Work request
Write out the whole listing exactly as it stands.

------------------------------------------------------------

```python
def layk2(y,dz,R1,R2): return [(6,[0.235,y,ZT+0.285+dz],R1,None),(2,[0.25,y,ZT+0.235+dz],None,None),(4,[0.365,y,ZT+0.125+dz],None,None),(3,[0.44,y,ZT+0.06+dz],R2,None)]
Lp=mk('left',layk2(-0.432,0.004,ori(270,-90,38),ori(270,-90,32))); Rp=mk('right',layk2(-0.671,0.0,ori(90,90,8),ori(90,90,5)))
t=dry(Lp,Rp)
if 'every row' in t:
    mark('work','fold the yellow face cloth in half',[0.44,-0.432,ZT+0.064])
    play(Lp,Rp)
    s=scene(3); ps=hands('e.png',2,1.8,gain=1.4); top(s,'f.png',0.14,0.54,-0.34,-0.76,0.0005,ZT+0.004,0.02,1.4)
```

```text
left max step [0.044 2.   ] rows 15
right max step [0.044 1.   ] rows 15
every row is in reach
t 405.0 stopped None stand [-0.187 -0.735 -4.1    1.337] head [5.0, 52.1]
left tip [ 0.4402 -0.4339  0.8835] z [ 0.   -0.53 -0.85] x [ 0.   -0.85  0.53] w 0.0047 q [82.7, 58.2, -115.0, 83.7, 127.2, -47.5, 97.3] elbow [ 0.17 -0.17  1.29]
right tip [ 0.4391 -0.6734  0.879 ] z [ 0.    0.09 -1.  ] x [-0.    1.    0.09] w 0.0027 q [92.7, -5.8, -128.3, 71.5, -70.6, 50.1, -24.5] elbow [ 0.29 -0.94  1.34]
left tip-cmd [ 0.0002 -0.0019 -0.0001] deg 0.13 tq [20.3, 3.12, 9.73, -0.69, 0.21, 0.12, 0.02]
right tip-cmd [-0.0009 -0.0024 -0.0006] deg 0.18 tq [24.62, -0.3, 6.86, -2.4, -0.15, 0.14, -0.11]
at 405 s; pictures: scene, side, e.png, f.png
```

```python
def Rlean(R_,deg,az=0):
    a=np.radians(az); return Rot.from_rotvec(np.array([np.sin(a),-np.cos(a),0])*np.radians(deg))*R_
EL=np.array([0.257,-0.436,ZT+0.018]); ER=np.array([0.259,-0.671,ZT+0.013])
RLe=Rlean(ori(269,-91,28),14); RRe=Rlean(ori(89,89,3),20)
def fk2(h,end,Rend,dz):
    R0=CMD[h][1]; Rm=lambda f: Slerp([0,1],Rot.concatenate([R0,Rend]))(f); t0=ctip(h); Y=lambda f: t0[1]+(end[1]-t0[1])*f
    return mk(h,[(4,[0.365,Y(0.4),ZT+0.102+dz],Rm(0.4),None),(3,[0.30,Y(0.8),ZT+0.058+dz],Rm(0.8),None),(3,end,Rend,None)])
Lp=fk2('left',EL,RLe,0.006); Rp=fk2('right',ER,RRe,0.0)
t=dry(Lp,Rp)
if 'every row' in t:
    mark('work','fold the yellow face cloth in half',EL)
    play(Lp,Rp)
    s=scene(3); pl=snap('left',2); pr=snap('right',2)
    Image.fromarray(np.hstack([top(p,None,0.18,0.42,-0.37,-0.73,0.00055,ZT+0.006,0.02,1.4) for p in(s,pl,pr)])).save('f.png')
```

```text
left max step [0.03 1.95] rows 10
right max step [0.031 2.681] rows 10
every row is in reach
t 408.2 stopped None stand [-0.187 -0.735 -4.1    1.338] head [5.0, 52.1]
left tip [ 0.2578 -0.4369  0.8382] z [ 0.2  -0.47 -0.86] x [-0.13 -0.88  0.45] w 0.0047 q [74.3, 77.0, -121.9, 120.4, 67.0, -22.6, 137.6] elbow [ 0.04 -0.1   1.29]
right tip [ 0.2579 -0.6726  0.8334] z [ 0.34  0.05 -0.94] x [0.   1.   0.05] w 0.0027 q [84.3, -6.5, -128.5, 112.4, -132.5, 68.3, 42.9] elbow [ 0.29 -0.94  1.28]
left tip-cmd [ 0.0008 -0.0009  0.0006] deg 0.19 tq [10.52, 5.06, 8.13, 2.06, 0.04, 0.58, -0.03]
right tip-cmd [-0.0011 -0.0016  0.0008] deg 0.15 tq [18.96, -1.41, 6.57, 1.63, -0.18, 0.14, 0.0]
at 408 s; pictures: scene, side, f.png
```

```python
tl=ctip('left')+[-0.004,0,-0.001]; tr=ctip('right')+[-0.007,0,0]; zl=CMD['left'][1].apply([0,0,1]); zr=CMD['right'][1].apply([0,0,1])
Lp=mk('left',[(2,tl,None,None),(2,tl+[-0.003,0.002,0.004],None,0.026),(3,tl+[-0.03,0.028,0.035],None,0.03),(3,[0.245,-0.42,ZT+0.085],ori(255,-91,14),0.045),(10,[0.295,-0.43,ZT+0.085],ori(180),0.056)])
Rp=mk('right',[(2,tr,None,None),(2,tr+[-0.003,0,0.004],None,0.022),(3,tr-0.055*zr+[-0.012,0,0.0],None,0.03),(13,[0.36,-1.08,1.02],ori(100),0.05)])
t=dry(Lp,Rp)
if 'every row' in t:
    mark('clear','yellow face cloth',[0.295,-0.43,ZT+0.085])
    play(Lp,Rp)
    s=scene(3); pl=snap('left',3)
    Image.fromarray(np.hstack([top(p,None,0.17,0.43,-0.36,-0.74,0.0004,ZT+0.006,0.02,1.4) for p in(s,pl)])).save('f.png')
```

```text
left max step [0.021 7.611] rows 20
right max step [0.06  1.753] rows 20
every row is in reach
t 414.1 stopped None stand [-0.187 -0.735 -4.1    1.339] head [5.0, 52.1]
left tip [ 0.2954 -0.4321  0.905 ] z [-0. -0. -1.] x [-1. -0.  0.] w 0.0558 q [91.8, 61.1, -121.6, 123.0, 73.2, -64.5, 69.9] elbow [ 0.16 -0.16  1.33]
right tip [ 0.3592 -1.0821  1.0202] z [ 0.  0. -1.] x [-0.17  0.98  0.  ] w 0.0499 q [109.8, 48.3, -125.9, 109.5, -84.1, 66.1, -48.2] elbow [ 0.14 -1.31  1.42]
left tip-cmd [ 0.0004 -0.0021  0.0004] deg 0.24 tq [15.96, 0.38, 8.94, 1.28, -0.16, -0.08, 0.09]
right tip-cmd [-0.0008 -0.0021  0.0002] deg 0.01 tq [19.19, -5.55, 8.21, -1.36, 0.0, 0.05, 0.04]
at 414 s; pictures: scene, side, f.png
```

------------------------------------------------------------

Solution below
```python
def layk2(y,dz,R1,R2): return [(6,[0.235,y,ZT+0.285+dz],R1,None),(2,[0.25,y,ZT+0.235+dz],None,None),(4,[0.365,y,ZT+0.125+dz],None,None),(3,[0.44,y,ZT+0.06+dz],R2,None)]
Lp=mk('left',layk2(-0.432,0.004,ori(270,-90,38),ori(270,-90,32))); Rp=mk('right',layk2(-0.671,0.0,ori(90,90,8),ori(90,90,5)))
t=dry(Lp,Rp)
if 'every row' in t:
    mark('work','fold the yellow face cloth in half',[0.44,-0.432,ZT+0.064])
    play(Lp,Rp)
    s=scene(3); ps=hands('e.png',2,1.8,gain=1.4); top(s,'f.png',0.14,0.54,-0.34,-0.76,0.0005,ZT+0.004,0.02,1.4)
```

```text
left max step [0.044 2.   ] rows 15
right max step [0.044 1.   ] rows 15
every row is in reach
t 405.0 stopped None stand [-0.187 -0.735 -4.1    1.337] head [5.0, 52.1]
left tip [ 0.4402 -0.4339  0.8835] z [ 0.   -0.53 -0.85] x [ 0.   -0.85  0.53] w 0.0047 q [82.7, 58.2, -115.0, 83.7, 127.2, -47.5, 97.3] elbow [ 0.17 -0.17  1.29]
right tip [ 0.4391 -0.6734  0.879 ] z [ 0.    0.09 -1.  ] x [-0.    1.    0.09] w 0.0027 q [92.7, -5.8, -128.3, 71.5, -70.6, 50.1, -24.5] elbow [ 0.29 -0.94  1.34]
left tip-cmd [ 0.0002 -0.0019 -0.0001] deg 0.13 tq [20.3, 3.12, 9.73, -0.69, 0.21, 0.12, 0.02]
right tip-cmd [-0.0009 -0.0024 -0.0006] deg 0.18 tq [24.62, -0.3, 6.86, -2.4, -0.15, 0.14, -0.11]
at 405 s; pictures: scene, side, e.png, f.png
```

```python
def Rlean(R_,deg,az=0):
    a=np.radians(az); return Rot.from_rotvec(np.array([np.sin(a),-np.cos(a),0])*np.radians(deg))*R_
EL=np.array([0.257,-0.436,ZT+0.018]); ER=np.array([0.259,-0.671,ZT+0.013])
RLe=Rlean(ori(269,-91,28),14); RRe=Rlean(ori(89,89,3),20)
def fk2(h,end,Rend,dz):
    R0=CMD[h][1]; Rm=lambda f: Slerp([0,1],Rot.concatenate([R0,Rend]))(f); t0=ctip(h); Y=lambda f: t0[1]+(end[1]-t0[1])*f
    return mk(h,[(4,[0.365,Y(0.4),ZT+0.102+dz],Rm(0.4),None),(3,[0.30,Y(0.8),ZT+0.058+dz],Rm(0.8),None),(3,end,Rend,None)])
Lp=fk2('left',EL,RLe,0.006); Rp=fk2('right',ER,RRe,0.0)
t=dry(Lp,Rp)
if 'every row' in t:
    mark('work','fold the yellow face cloth in half',EL)
    play(Lp,Rp)
    s=scene(3); pl=snap('left',2); pr=snap('right',2)
    Image.fromarray(np.hstack([top(p,None,0.18,0.42,-0.37,-0.73,0.00055,ZT+0.006,0.02,1.4) for p in(s,pl,pr)])).save('f.png')
```

```text
left max step [0.03 1.95] rows 10
right max step [0.031 2.681] rows 10
every row is in reach
t 408.2 stopped None stand [-0.187 -0.735 -4.1    1.338] head [5.0, 52.1]
left tip [ 0.2578 -0.4369  0.8382] z [ 0.2  -0.47 -0.86] x [-0.13 -0.88  0.45] w 0.0047 q [74.3, 77.0, -121.9, 120.4, 67.0, -22.6, 137.6] elbow [ 0.04 -0.1   1.29]
right tip [ 0.2579 -0.6726  0.8334] z [ 0.34  0.05 -0.94] x [0.   1.   0.05] w 0.0027 q [84.3, -6.5, -128.5, 112.4, -132.5, 68.3, 42.9] elbow [ 0.29 -0.94  1.28]
left tip-cmd [ 0.0008 -0.0009  0.0006] deg 0.19 tq [10.52, 5.06, 8.13, 2.06, 0.04, 0.58, -0.03]
right tip-cmd [-0.0011 -0.0016  0.0008] deg 0.15 tq [18.96, -1.41, 6.57, 1.63, -0.18, 0.14, 0.0]
at 408 s; pictures: scene, side, f.png
```

```python
tl=ctip('left')+[-0.004,0,-0.001]; tr=ctip('right')+[-0.007,0,0]; zl=CMD['left'][1].apply([0,0,1]); zr=CMD['right'][1].apply([0,0,1])
Lp=mk('left',[(2,tl,None,None),(2,tl+[-0.003,0.002,0.004],None,0.026),(3,tl+[-0.03,0.028,0.035],None,0.03),(3,[0.245,-0.42,ZT+0.085],ori(255,-91,14),0.045),(10,[0.295,-0.43,ZT+0.085],ori(180),0.056)])
Rp=mk('right',[(2,tr,None,None),(2,tr+[-0.003,0,0.004],None,0.022),(3,tr-0.055*zr+[-0.012,0,0.0],None,0.03),(13,[0.36,-1.08,1.02],ori(100),0.05)])
t=dry(Lp,Rp)
if 'every row' in t:
    mark('clear','yellow face cloth',[0.295,-0.43,ZT+0.085])
    play(Lp,Rp)
    s=scene(3); pl=snap('left',3)
    Image.fromarray(np.hstack([top(p,None,0.17,0.43,-0.36,-0.74,0.0004,ZT+0.006,0.02,1.4) for p in(s,pl)])).save('f.png')
```

```text
left max step [0.021 7.611] rows 20
right max step [0.06  1.753] rows 20
every row is in reach
t 414.1 stopped None stand [-0.187 -0.735 -4.1    1.339] head [5.0, 52.1]
left tip [ 0.2954 -0.4321  0.905 ] z [-0. -0. -1.] x [-1. -0.  0.] w 0.0558 q [91.8, 61.1, -121.6, 123.0, 73.2, -64.5, 69.9] elbow [ 0.16 -0.16  1.33]
right tip [ 0.3592 -1.0821  1.0202] z [ 0.  0. -1.] x [-0.17  0.98  0.  ] w 0.0499 q [109.8, 48.3, -125.9, 109.5, -84.1, 66.1, -48.2] elbow [ 0.14 -1.31  1.42]
left tip-cmd [ 0.0004 -0.0021  0.0004] deg 0.24 tq [15.96, 0.38, 8.94, 1.28, -0.16, -0.08, 0.09]
right tip-cmd [-0.0008 -0.0021  0.0002] deg 0.01 tq [19.19, -5.55, 8.21, -1.36, 0.0, 0.05, 0.04]
at 414 s; pictures: scene, side, f.png
```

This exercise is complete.